Rural Reflections: God save the bunnies
Farm life. Adventure every day. Excitement around every corner. Memories that both you and I just might share. And, if we don't share them, then step into the life of a girl who lived back the lane.
Hunting season. Hm. Quite a mystery to a girl whose father taught her to protect wild bunnies, to preserve wildlife and to be a keeper of nature, not a destroyer. Another hm. Hunting season.
So here we have this man picking up a gun to go kill one of those soft little bunnies similar to those he had shown me in the field covered with a soft blanket of leaves and fur. And it wasn't as if we needed food on the table.
My sisters and I raised rabbits. The rabbit hutches sat along the side of the chicken yard. Fresh meat was 70 paces from the house. However, I came to believe that maybe, just maybe, Dad sabotaged his hunting treks on purpose.

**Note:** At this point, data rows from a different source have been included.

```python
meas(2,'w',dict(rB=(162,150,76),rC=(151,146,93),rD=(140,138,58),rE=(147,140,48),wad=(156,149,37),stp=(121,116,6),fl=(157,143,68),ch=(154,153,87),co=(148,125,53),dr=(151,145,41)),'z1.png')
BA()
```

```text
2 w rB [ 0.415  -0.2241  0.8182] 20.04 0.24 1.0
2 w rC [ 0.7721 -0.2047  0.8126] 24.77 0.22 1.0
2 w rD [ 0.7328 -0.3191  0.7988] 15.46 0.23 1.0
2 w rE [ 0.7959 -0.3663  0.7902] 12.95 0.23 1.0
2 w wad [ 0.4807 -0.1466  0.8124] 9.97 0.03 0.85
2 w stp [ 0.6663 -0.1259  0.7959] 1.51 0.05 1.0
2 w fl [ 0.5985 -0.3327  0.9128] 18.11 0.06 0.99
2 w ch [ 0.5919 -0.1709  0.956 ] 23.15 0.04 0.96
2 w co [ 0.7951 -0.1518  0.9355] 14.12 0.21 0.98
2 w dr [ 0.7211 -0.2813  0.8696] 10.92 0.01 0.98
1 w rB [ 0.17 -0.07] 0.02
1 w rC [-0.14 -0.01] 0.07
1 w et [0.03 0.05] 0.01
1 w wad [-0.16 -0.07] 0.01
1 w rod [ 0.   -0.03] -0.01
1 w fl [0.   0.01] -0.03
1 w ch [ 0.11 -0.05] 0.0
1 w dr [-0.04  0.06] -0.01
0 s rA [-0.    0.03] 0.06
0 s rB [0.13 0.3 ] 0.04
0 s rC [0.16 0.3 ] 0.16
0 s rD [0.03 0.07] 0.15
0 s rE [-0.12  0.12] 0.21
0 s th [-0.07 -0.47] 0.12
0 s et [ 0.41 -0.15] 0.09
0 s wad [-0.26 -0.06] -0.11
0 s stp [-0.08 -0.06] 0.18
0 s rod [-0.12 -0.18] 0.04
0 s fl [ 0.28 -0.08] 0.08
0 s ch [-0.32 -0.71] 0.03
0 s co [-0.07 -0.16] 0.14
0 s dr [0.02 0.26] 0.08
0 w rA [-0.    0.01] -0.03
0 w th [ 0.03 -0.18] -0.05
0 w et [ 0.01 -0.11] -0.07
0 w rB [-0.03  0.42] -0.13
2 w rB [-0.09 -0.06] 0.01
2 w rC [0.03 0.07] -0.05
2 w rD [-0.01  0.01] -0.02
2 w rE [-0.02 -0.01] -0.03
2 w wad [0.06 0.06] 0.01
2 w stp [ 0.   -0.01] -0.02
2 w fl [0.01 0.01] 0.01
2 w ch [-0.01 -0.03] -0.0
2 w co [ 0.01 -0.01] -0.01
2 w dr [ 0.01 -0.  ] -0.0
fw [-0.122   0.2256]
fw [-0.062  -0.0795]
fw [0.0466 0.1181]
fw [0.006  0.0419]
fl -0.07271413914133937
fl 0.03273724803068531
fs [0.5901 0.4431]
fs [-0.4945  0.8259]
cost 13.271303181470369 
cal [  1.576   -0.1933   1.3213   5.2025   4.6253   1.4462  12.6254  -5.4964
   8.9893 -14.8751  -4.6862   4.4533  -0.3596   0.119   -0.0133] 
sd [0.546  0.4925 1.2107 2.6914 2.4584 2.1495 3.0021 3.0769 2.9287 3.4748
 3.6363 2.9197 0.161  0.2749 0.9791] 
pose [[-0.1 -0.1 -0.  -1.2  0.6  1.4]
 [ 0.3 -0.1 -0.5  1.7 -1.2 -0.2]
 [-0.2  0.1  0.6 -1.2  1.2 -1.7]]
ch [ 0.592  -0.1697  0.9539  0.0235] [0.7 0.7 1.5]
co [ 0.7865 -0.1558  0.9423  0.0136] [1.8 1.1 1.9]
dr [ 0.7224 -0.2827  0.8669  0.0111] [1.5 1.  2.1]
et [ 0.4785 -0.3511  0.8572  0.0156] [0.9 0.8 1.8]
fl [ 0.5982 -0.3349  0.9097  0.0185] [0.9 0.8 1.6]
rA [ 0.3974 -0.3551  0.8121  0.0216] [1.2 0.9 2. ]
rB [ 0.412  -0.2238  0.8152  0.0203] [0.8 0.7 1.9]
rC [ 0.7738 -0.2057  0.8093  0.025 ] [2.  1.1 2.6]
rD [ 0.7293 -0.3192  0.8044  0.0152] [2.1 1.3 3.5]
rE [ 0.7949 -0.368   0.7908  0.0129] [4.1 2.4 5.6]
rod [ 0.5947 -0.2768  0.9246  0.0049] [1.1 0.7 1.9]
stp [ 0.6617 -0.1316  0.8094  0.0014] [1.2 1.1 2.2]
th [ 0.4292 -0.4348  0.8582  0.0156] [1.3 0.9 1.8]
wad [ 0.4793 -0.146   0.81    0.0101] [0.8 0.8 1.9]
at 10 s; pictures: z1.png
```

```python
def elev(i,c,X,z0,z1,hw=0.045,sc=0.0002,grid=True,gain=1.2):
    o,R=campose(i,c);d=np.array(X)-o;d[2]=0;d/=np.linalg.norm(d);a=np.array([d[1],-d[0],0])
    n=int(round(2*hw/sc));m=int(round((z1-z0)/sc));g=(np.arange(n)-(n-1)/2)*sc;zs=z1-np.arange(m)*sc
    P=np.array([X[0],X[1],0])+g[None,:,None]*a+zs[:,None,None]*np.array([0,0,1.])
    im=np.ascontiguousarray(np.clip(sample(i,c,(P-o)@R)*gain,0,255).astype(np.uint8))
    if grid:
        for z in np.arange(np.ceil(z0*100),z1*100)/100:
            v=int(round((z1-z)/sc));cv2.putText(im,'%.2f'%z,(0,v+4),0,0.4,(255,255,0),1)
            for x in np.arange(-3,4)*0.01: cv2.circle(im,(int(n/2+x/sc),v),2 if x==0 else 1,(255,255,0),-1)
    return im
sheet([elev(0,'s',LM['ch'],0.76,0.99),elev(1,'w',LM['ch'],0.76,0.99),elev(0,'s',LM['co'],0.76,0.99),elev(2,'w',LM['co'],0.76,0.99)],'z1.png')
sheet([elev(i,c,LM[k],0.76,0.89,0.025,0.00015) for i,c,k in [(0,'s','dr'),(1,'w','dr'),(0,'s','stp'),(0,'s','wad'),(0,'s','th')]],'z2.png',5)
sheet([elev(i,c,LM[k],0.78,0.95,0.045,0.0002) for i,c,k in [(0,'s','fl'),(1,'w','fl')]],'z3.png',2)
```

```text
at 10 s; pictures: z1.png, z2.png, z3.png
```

Always following Dad around had never included a gun and bunnies. So, at my ripe old age of about 6, Dad decided to take me along on the hunt.
This was to be the first of his two hunting trips. The man with the rifle searched the fields and woods for little hoppers. His sidekick walked behind him, talking a mile a minute and tromping as noisily as she could.
Hunter came home bunniless. Job well done, Pam. Oh, by the way, I was not invited to go hunting again.
Animal killing trip two: Dad and his faithful, white-and-butterscotch-colored cocker spaniel Whitey were up early and off to hunt the cotton-tailed beasts. I knew that if Whitey saw a rabbit, he would chase it away from Dad, so, obviously, Dad didn't expect much success.
On this fateful morning, a harmless bunny was taking an early hop when along came the deadly duo. Whitey was so excited that he immediately had a heart attack. Again, Dad came home empty-handed. Oh, wait. Dad came home carrying the dog. No fresh meat for the table, and the dog lived.
Poor Dad. He didn't have boys to join him in the hunt and had the unfortunate luck to have a dog with a weak heart. Personally, I think God answered the prayers of a little girl.
God save the bunnies.
Pamela Loxley Drake is a Beaverton resident and self-described lifelong "farm girl."